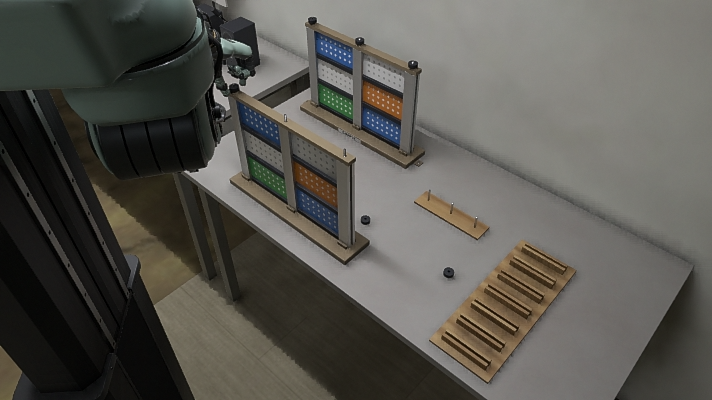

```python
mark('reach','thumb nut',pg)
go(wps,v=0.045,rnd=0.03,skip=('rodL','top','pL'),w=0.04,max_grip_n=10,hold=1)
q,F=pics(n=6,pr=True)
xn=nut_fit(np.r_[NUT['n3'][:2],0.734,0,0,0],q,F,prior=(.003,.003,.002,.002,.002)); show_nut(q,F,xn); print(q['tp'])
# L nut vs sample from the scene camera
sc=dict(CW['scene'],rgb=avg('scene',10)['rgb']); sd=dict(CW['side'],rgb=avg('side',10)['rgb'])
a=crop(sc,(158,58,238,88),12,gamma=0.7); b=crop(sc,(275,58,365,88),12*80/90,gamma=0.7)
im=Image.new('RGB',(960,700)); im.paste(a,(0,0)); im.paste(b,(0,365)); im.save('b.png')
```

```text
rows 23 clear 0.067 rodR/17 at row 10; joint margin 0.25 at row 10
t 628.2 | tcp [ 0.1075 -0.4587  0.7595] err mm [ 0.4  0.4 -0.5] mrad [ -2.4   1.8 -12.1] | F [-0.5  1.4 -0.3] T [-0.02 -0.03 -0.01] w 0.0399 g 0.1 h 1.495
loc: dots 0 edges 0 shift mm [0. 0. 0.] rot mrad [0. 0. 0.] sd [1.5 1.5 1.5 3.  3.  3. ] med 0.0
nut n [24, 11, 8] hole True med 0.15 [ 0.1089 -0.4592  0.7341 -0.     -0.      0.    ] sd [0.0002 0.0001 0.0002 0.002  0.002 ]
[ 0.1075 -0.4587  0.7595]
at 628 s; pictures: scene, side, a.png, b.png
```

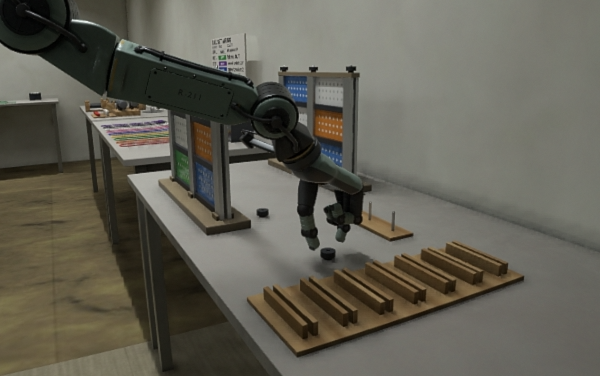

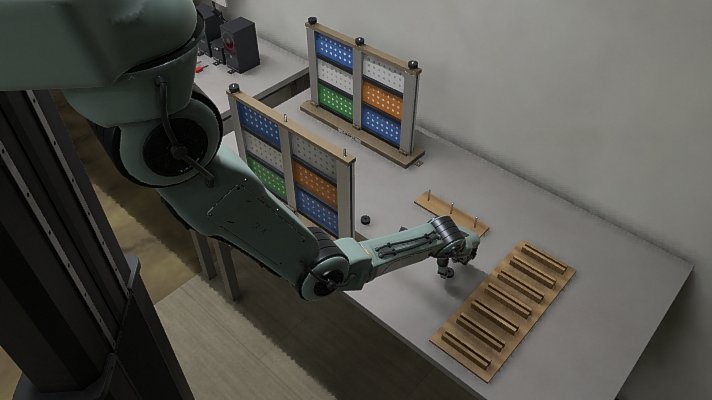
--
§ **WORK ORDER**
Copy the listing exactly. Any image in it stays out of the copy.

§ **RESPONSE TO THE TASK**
```python
mark('reach','thumb nut',pg)
go(wps,v=0.045,rnd=0.03,skip=('rodL','top','pL'),w=0.04,max_grip_n=10,hold=1)
q,F=pics(n=6,pr=True)
xn=nut_fit(np.r_[NUT['n3'][:2],0.734,0,0,0],q,F,prior=(.003,.003,.002,.002,.002)); show_nut(q,F,xn); print(q['tp'])
# L nut vs sample from the scene camera
sc=dict(CW['scene'],rgb=avg('scene',10)['rgb']); sd=dict(CW['side'],rgb=avg('side',10)['rgb'])
a=crop(sc,(158,58,238,88),12,gamma=0.7); b=crop(sc,(275,58,365,88),12*80/90,gamma=0.7)
im=Image.new('RGB',(960,700)); im.paste(a,(0,0)); im.paste(b,(0,365)); im.save('b.png')
```

```text
rows 23 clear 0.067 rodR/17 at row 10; joint margin 0.25 at row 10
t 628.2 | tcp [ 0.1075 -0.4587  0.7595] err mm [ 0.4  0.4 -0.5] mrad [ -2.4   1.8 -12.1] | F [-0.5  1.4 -0.3] T [-0.02 -0.03 -0.01] w 0.0399 g 0.1 h 1.495
loc: dots 0 edges 0 shift mm [0. 0. 0.] rot mrad [0. 0. 0.] sd [1.5 1.5 1.5 3.  3.  3. ] med 0.0
nut n [24, 11, 8] hole True med 0.15 [ 0.1089 -0.4592  0.7341 -0.     -0.      0.    ] sd [0.0002 0.0001 0.0002 0.002  0.002 ]
[ 0.1075 -0.4587  0.7595]
at 628 s; pictures: scene, side, a.png, b.png
```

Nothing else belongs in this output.